Days after defeating the FTC’s challenge to its purchase of Activision Blizzard–and one day before its scheduled meeting with the UK’s CMA–Microsoft has reached an agreement with Sony to keep the Call Of Duty franchise on PlayStation post-merger.

Microsoft boss Phil Spencer announced the deal via Twitter, where he says the two sides “have signed a binding agreement” to keep the successful first-person shooter franchise coming to PlayStation consoles. “We look forward to a future where players globally have more choice to play their favorite games,” the tweet continued.

The deal was struck days after a California judge ruled in favor of Microsoft against the FTC, which thwarted the regulatory commission’s attempt to delay Microsoft’s purchase of Activision Blizzard. An appeal filed by the FTC was also rejected.

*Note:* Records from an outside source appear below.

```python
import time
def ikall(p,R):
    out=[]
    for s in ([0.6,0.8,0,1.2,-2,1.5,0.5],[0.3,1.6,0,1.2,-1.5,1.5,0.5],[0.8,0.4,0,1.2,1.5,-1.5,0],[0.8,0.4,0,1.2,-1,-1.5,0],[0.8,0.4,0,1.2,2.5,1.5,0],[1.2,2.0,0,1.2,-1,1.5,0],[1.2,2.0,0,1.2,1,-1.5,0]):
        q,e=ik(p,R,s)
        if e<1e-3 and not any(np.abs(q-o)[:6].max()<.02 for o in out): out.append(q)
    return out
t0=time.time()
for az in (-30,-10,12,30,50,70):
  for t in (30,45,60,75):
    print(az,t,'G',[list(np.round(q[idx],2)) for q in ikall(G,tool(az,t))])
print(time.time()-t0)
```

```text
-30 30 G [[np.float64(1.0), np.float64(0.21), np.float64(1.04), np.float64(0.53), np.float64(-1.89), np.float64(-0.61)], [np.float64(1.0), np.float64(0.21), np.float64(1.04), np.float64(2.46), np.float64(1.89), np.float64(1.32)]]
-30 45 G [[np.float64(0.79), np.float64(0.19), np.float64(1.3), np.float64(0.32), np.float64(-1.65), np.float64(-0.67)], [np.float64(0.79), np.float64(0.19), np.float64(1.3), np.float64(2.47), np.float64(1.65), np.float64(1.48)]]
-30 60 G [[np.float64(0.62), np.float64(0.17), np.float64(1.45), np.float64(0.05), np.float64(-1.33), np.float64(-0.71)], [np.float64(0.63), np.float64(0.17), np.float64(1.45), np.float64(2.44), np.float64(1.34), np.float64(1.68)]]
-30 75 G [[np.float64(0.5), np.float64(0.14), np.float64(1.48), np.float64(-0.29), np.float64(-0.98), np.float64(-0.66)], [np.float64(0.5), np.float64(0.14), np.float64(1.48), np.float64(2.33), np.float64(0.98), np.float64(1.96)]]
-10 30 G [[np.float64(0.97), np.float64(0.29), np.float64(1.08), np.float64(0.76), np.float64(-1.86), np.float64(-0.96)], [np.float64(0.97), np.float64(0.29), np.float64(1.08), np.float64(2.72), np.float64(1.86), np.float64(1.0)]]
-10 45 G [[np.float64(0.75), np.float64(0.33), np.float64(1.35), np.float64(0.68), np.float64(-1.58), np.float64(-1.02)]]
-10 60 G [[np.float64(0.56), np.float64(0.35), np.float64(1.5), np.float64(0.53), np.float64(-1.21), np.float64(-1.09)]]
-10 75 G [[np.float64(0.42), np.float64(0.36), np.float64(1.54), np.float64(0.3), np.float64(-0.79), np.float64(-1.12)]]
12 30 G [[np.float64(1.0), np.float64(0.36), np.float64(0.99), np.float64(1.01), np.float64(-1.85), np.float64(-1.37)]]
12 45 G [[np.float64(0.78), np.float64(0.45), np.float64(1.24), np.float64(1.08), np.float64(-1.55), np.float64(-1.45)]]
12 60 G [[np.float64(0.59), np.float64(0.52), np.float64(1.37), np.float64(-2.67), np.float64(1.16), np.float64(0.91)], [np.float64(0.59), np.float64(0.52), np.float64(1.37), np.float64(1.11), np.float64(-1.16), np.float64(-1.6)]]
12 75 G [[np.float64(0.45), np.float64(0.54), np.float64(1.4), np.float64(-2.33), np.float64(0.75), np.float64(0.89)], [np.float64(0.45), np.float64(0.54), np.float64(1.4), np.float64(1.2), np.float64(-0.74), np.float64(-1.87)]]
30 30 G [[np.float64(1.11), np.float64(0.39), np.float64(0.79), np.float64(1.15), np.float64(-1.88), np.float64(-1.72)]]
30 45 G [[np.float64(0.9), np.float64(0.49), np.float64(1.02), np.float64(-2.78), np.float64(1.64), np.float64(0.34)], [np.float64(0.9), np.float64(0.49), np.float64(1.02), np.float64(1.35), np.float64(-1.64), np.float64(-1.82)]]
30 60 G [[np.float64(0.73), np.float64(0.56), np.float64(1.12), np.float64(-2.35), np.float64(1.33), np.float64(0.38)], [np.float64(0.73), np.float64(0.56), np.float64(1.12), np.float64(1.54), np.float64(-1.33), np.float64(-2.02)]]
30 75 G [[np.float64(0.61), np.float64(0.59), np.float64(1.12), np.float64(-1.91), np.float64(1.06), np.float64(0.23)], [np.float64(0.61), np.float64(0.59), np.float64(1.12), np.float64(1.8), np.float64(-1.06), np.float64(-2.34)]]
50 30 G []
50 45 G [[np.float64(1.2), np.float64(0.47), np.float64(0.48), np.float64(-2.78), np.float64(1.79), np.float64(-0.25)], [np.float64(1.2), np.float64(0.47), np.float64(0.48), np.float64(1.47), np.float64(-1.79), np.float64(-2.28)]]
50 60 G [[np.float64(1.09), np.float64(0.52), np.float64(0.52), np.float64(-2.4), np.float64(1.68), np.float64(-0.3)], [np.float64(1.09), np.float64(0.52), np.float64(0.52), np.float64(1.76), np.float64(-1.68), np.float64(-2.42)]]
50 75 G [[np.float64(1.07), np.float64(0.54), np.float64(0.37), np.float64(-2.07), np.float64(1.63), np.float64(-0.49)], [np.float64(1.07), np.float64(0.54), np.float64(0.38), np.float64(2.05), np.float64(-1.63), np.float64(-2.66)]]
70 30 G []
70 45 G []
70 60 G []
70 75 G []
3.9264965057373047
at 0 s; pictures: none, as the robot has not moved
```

The FTC isn’t the only government Microsoft has had to contend with, as the United Kingdom’s CMA has also voiced its concerns as it reviews the terms of the deal. Microsoft is scheduled to meet with the CMA early this week.

No further details on the Call Of Duty deal with Sony–in particular its length, which was rumored in the past to be 10 years–have been made public. The same of Activision Blizzard to Microsoft is expected to close as early as this week, as the company would be on the hook for a $3 billion ”breakup fee” or work out an extension if the deal isn’t closed by July 18.